Context Management System

The Alpha Berkeley Framework’s context management system provides type-safe data sharing between capabilities using Pydantic for automatic serialization and LangGraph-native dictionary storage.

📚 What You’ll Learn

Key Concepts:

• ContextManager and CapabilityContext fundamentals

• Creating and registering context classes

• Storing and retrieving context data in capabilities

• Registry and Discovery integration for automatic context discovery

• Best practices for type-safe data sharing

Prerequisites: Understanding of Pydantic models and State Management Architecture (AgentState structure)

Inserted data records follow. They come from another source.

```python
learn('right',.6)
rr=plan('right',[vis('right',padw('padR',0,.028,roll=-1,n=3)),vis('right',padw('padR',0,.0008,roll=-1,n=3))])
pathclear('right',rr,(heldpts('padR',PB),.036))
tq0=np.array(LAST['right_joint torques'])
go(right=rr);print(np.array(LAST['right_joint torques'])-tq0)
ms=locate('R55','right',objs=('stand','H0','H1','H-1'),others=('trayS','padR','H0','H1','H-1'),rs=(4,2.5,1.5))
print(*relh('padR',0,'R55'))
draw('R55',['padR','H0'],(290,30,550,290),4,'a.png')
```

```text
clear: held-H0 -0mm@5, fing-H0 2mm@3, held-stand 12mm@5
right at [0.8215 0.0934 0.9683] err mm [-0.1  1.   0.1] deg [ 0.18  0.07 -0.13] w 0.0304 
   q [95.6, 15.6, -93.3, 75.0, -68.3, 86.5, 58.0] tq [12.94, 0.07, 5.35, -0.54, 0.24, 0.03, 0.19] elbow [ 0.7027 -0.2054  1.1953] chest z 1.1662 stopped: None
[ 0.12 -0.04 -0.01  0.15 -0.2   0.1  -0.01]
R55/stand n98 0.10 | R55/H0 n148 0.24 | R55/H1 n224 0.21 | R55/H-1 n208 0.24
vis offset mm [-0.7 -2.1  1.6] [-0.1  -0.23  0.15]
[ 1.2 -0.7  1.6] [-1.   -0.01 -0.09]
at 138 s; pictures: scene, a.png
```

Time Investment: 25-30 minutes for complete understanding

Overview

Core Components:

• ContextManager: Primary interface for context operations with caching

• CapabilityContext: Pydantic base class for all context objects

• StateManager: Utilities for storing context data in agent state

• Registry Integration: Automatic context class discovery and validation

Key Benefits:

• Type Safety: Pydantic validation and type checking

• LangGraph Native: Dictionary storage compatible with checkpointing

• Performance: Object caching and efficient serialization

Data Structure:

Context data is stored in a three-level dictionary within the agent state’s capability_context_data field:

capability_context_data = {
    context_type: {           # e.g., "PV_ADDRESSES", "PV_VALUES"
        context_key: {        # e.g., "step_1", "beam_current_data"
            field: value,     # Serialized Pydantic model fields
            ...
        }
    }
}

Creating Context Classes

Context classes define the structure of data shared between capabilities:

from framework.context import CapabilityContext
from typing import List, Optional, ClassVar

class PVAddresses(CapabilityContext):
    """Context class for storing EPICS PV address discovery results."""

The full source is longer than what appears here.